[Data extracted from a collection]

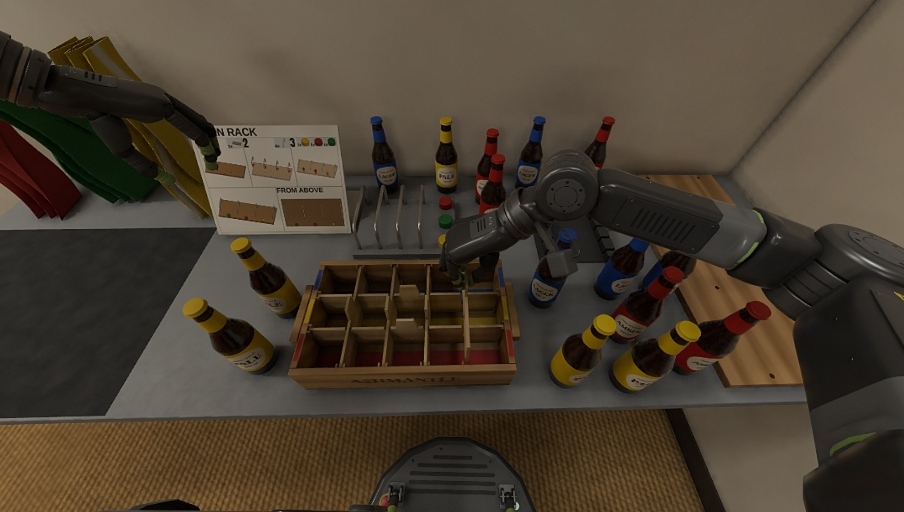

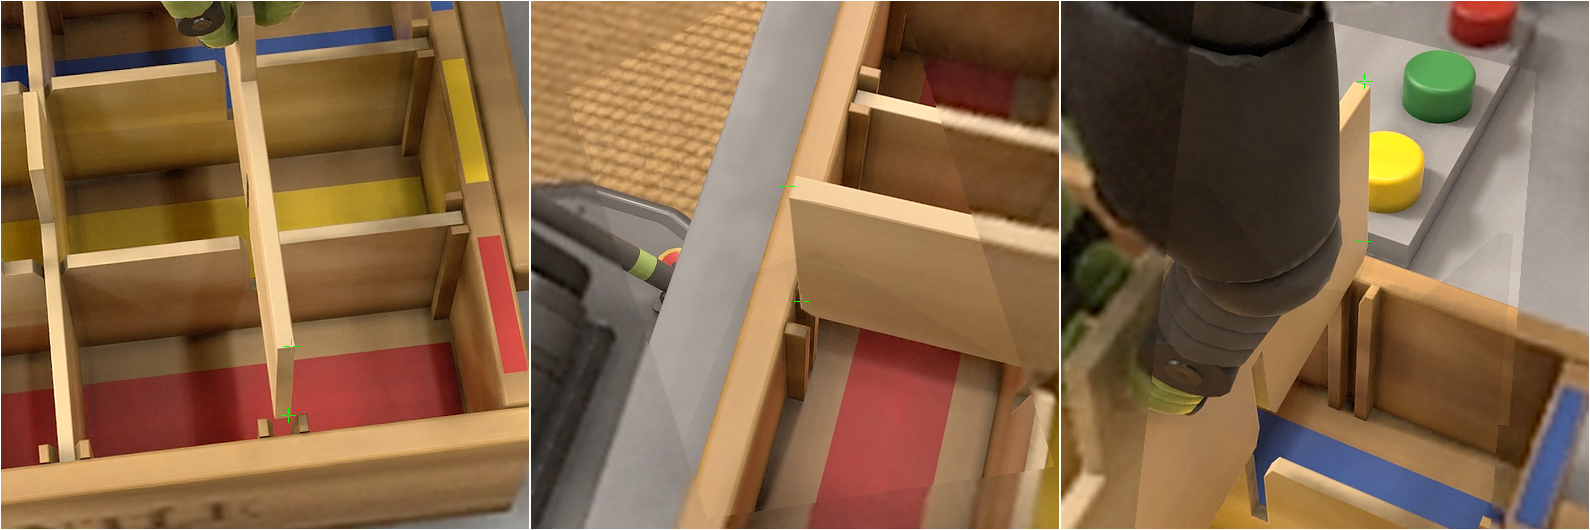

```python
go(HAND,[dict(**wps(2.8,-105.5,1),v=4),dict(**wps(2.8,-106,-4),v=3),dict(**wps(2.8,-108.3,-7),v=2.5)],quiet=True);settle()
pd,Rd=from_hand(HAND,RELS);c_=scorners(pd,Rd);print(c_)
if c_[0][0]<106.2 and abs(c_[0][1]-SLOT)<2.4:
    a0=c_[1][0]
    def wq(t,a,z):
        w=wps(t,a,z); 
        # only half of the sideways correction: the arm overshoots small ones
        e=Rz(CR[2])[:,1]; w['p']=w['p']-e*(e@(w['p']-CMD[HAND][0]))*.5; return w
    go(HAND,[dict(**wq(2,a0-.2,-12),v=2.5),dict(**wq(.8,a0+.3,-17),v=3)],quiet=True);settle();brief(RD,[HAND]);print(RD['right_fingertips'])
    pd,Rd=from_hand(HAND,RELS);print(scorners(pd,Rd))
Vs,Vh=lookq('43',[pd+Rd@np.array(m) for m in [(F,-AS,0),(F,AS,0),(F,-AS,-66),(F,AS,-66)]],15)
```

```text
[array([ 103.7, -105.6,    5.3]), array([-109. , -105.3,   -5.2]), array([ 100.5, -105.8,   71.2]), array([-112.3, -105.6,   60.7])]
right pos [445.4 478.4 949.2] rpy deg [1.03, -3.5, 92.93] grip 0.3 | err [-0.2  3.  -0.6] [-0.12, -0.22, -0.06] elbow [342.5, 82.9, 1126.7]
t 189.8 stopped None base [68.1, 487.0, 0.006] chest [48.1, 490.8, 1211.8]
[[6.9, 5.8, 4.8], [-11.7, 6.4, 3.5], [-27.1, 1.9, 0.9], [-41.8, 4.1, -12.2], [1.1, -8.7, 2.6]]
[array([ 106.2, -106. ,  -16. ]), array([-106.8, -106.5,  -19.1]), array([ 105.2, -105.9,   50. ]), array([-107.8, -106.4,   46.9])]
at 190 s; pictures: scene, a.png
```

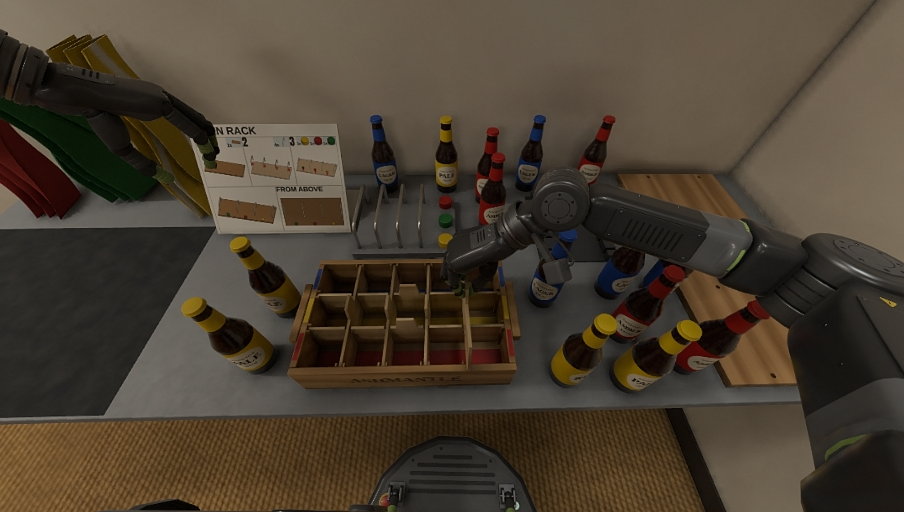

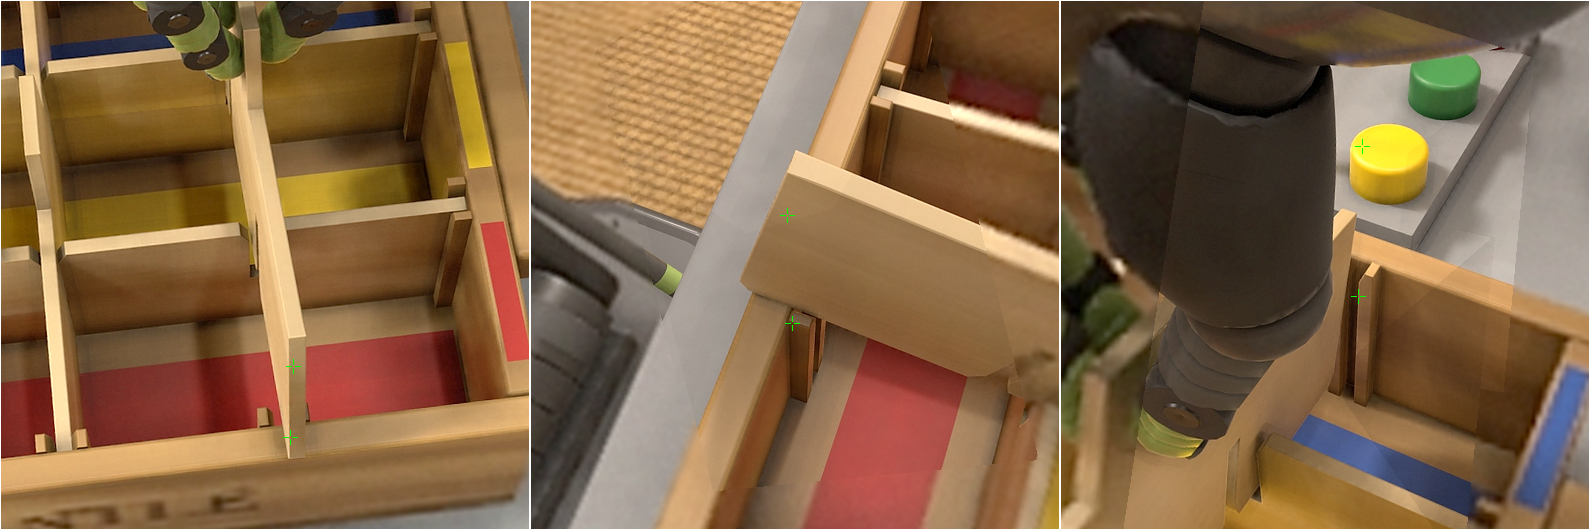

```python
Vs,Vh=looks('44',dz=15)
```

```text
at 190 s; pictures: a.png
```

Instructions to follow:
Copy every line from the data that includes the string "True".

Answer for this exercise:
go(HAND,[dict(**wps(2.8,-105.5,1),v=4),dict(**wps(2.8,-106,-4),v=3),dict(**wps(2.8,-108.3,-7),v=2.5)],quiet=True);settle()
    go(HAND,[dict(**wq(2,a0-.2,-12),v=2.5),dict(**wq(.8,a0+.3,-17),v=3)],quiet=True);settle();brief(RD,[HAND]);print(RD['right_fingertips'])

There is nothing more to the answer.